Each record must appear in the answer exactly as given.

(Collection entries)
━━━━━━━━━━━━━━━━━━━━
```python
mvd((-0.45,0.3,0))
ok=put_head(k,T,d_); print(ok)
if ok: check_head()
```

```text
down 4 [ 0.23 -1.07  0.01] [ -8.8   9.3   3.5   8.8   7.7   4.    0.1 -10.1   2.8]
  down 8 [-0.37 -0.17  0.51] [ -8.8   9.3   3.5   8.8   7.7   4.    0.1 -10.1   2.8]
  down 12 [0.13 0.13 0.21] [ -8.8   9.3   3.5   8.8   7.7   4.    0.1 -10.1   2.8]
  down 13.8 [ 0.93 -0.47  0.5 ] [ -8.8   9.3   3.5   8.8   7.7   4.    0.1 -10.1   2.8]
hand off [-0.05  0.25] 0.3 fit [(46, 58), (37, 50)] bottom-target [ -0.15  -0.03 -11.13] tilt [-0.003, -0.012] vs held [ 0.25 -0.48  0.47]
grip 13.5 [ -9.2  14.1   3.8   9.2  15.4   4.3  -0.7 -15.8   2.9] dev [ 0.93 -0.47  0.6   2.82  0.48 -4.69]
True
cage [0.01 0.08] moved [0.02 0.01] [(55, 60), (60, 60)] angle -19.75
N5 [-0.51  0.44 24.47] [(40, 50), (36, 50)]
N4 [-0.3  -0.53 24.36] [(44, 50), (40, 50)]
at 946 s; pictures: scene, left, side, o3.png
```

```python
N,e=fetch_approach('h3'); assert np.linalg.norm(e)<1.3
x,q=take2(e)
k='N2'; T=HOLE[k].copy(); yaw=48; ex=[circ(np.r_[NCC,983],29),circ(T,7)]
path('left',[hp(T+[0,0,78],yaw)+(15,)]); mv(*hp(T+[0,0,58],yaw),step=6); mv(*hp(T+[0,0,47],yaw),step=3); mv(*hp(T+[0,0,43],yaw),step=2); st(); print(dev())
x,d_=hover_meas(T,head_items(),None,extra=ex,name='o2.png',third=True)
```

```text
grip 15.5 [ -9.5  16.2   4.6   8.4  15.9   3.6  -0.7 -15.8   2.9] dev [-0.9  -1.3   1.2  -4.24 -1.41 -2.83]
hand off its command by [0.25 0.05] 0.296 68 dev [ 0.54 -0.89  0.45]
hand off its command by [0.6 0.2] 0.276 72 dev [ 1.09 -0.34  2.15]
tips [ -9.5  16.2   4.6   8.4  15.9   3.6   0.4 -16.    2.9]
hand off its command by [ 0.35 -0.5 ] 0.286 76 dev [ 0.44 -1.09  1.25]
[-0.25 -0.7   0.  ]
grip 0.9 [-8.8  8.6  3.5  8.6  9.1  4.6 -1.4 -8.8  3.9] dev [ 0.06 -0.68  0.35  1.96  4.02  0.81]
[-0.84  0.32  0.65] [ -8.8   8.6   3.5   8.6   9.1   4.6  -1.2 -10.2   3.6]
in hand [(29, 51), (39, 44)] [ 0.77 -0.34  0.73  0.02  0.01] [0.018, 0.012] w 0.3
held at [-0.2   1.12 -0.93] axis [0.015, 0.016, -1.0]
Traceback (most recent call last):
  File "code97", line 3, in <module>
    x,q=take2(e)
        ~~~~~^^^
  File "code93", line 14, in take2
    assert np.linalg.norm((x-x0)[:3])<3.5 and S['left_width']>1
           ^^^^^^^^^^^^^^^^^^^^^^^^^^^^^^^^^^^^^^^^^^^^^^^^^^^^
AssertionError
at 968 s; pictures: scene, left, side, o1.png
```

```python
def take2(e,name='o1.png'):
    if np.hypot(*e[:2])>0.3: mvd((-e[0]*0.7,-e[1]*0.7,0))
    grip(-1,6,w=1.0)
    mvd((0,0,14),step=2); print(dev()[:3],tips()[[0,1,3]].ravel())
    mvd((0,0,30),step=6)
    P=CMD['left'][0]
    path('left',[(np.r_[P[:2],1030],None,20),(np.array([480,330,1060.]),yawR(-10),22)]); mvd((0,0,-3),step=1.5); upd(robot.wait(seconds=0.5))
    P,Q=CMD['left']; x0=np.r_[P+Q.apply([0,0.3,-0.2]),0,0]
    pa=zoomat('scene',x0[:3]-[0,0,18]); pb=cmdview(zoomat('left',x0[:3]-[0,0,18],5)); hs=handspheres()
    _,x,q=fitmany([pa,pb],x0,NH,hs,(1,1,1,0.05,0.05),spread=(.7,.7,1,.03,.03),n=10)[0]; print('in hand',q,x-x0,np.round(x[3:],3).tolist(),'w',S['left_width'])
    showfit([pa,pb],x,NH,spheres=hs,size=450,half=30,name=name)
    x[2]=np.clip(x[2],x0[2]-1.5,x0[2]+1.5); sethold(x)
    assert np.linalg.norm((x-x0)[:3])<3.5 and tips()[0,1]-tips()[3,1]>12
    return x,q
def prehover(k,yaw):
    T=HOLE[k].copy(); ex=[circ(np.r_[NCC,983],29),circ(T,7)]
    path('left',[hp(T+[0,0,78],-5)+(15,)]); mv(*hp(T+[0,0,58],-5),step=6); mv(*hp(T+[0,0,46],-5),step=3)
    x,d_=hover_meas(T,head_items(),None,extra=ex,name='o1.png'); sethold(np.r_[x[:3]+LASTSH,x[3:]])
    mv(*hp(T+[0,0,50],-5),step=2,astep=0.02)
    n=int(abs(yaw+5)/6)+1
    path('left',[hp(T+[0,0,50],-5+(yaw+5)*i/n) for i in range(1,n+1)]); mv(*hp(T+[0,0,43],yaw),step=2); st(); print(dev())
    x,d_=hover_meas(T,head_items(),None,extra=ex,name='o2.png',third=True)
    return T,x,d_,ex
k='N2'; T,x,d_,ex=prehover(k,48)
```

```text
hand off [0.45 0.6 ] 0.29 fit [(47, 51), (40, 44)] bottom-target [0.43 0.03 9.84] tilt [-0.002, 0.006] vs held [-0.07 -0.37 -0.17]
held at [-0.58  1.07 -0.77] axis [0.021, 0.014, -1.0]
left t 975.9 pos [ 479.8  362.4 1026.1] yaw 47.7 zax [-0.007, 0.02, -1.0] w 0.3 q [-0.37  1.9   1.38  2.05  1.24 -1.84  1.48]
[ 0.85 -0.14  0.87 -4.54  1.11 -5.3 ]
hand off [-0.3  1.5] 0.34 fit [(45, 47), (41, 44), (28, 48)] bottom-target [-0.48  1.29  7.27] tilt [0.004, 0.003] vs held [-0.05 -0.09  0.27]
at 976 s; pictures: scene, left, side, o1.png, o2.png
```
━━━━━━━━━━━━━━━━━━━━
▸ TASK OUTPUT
```python
mvd((-0.45,0.3,0))
ok=put_head(k,T,d_); print(ok)
if ok: check_head()
```

```text
down 4 [ 0.23 -1.07  0.01] [ -8.8   9.3   3.5   8.8   7.7   4.    0.1 -10.1   2.8]
  down 8 [-0.37 -0.17  0.51] [ -8.8   9.3   3.5   8.8   7.7   4.    0.1 -10.1   2.8]
  down 12 [0.13 0.13 0.21] [ -8.8   9.3   3.5   8.8   7.7   4.    0.1 -10.1   2.8]
  down 13.8 [ 0.93 -0.47  0.5 ] [ -8.8   9.3   3.5   8.8   7.7   4.    0.1 -10.1   2.8]
hand off [-0.05  0.25] 0.3 fit [(46, 58), (37, 50)] bottom-target [ -0.15  -0.03 -11.13] tilt [-0.003, -0.012] vs held [ 0.25 -0.48  0.47]
grip 13.5 [ -9.2  14.1   3.8   9.2  15.4   4.3  -0.7 -15.8   2.9] dev [ 0.93 -0.47  0.6   2.82  0.48 -4.69]
True
cage [0.01 0.08] moved [0.02 0.01] [(55, 60), (60, 60)] angle -19.75
N5 [-0.51  0.44 24.47] [(40, 50), (36, 50)]
N4 [-0.3  -0.53 24.36] [(44, 50), (40, 50)]
at 946 s; pictures: scene, left, side, o3.png
```

```python
N,e=fetch_approach('h3'); assert np.linalg.norm(e)<1.3
x,q=take2(e)
k='N2'; T=HOLE[k].copy(); yaw=48; ex=[circ(np.r_[NCC,983],29),circ(T,7)]
path('left',[hp(T+[0,0,78],yaw)+(15,)]); mv(*hp(T+[0,0,58],yaw),step=6); mv(*hp(T+[0,0,47],yaw),step=3); mv(*hp(T+[0,0,43],yaw),step=2); st(); print(dev())
x,d_=hover_meas(T,head_items(),None,extra=ex,name='o2.png',third=True)
```

```text
grip 15.5 [ -9.5  16.2   4.6   8.4  15.9   3.6  -0.7 -15.8   2.9] dev [-0.9  -1.3   1.2  -4.24 -1.41 -2.83]
hand off its command by [0.25 0.05] 0.296 68 dev [ 0.54 -0.89  0.45]
hand off its command by [0.6 0.2] 0.276 72 dev [ 1.09 -0.34  2.15]
tips [ -9.5  16.2   4.6   8.4  15.9   3.6   0.4 -16.    2.9]
hand off its command by [ 0.35 -0.5 ] 0.286 76 dev [ 0.44 -1.09  1.25]
[-0.25 -0.7   0.  ]
grip 0.9 [-8.8  8.6  3.5  8.6  9.1  4.6 -1.4 -8.8  3.9] dev [ 0.06 -0.68  0.35  1.96  4.02  0.81]
[-0.84  0.32  0.65] [ -8.8   8.6   3.5   8.6   9.1   4.6  -1.2 -10.2   3.6]
in hand [(29, 51), (39, 44)] [ 0.77 -0.34  0.73  0.02  0.01] [0.018, 0.012] w 0.3
held at [-0.2   1.12 -0.93] axis [0.015, 0.016, -1.0]
Traceback (most recent call last):
  File "code97", line 3, in <module>
    x,q=take2(e)
        ~~~~~^^^
  File "code93", line 14, in take2
    assert np.linalg.norm((x-x0)[:3])<3.5 and S['left_width']>1
           ^^^^^^^^^^^^^^^^^^^^^^^^^^^^^^^^^^^^^^^^^^^^^^^^^^^^
AssertionError
at 968 s; pictures: scene, left, side, o1.png
```

```python
def take2(e,name='o1.png'):
    if np.hypot(*e[:2])>0.3: mvd((-e[0]*0.7,-e[1]*0.7,0))
    grip(-1,6,w=1.0)
    mvd((0,0,14),step=2); print(dev()[:3],tips()[[0,1,3]].ravel())
    mvd((0,0,30),step=6)
    P=CMD['left'][0]
    path('left',[(np.r_[P[:2],1030],None,20),(np.array([480,330,1060.]),yawR(-10),22)]); mvd((0,0,-3),step=1.5); upd(robot.wait(seconds=0.5))
    P,Q=CMD['left']; x0=np.r_[P+Q.apply([0,0.3,-0.2]),0,0]
    pa=zoomat('scene',x0[:3]-[0,0,18]); pb=cmdview(zoomat('left',x0[:3]-[0,0,18],5)); hs=handspheres()
    _,x,q=fitmany([pa,pb],x0,NH,hs,(1,1,1,0.05,0.05),spread=(.7,.7,1,.03,.03),n=10)[0]; print('in hand',q,x-x0,np.round(x[3:],3).tolist(),'w',S['left_width'])
    showfit([pa,pb],x,NH,spheres=hs,size=450,half=30,name=name)
    x[2]=np.clip(x[2],x0[2]-1.5,x0[2]+1.5); sethold(x)
    assert np.linalg.norm((x-x0)[:3])<3.5 and tips()[0,1]-tips()[3,1]>12
    return x,q
def prehover(k,yaw):
    T=HOLE[k].copy(); ex=[circ(np.r_[NCC,983],29),circ(T,7)]
    path('left',[hp(T+[0,0,78],-5)+(15,)]); mv(*hp(T+[0,0,58],-5),step=6); mv(*hp(T+[0,0,46],-5),step=3)
    x,d_=hover_meas(T,head_items(),None,extra=ex,name='o1.png'); sethold(np.r_[x[:3]+LASTSH,x[3:]])
    mv(*hp(T+[0,0,50],-5),step=2,astep=0.02)
    n=int(abs(yaw+5)/6)+1
    path('left',[hp(T+[0,0,50],-5+(yaw+5)*i/n) for i in range(1,n+1)]); mv(*hp(T+[0,0,43],yaw),step=2); st(); print(dev())
    x,d_=hover_meas(T,head_items(),None,extra=ex,name='o2.png',third=True)
    return T,x,d_,ex
k='N2'; T,x,d_,ex=prehover(k,48)
```

```text
hand off [0.45 0.6 ] 0.29 fit [(47, 51), (40, 44)] bottom-target [0.43 0.03 9.84] tilt [-0.002, 0.006] vs held [-0.07 -0.37 -0.17]
held at [-0.58  1.07 -0.77] axis [0.021, 0.014, -1.0]
left t 975.9 pos [ 479.8  362.4 1026.1] yaw 47.7 zax [-0.007, 0.02, -1.0] w 0.3 q [-0.37  1.9   1.38  2.05  1.24 -1.84  1.48]
[ 0.85 -0.14  0.87 -4.54  1.11 -5.3 ]
hand off [-0.3  1.5] 0.34 fit [(45, 47), (41, 44), (28, 48)] bottom-target [-0.48  1.29  7.27] tilt [0.004, 0.003] vs held [-0.05 -0.09  0.27]
at 976 s; pictures: scene, left, side, o1.png, o2.png
```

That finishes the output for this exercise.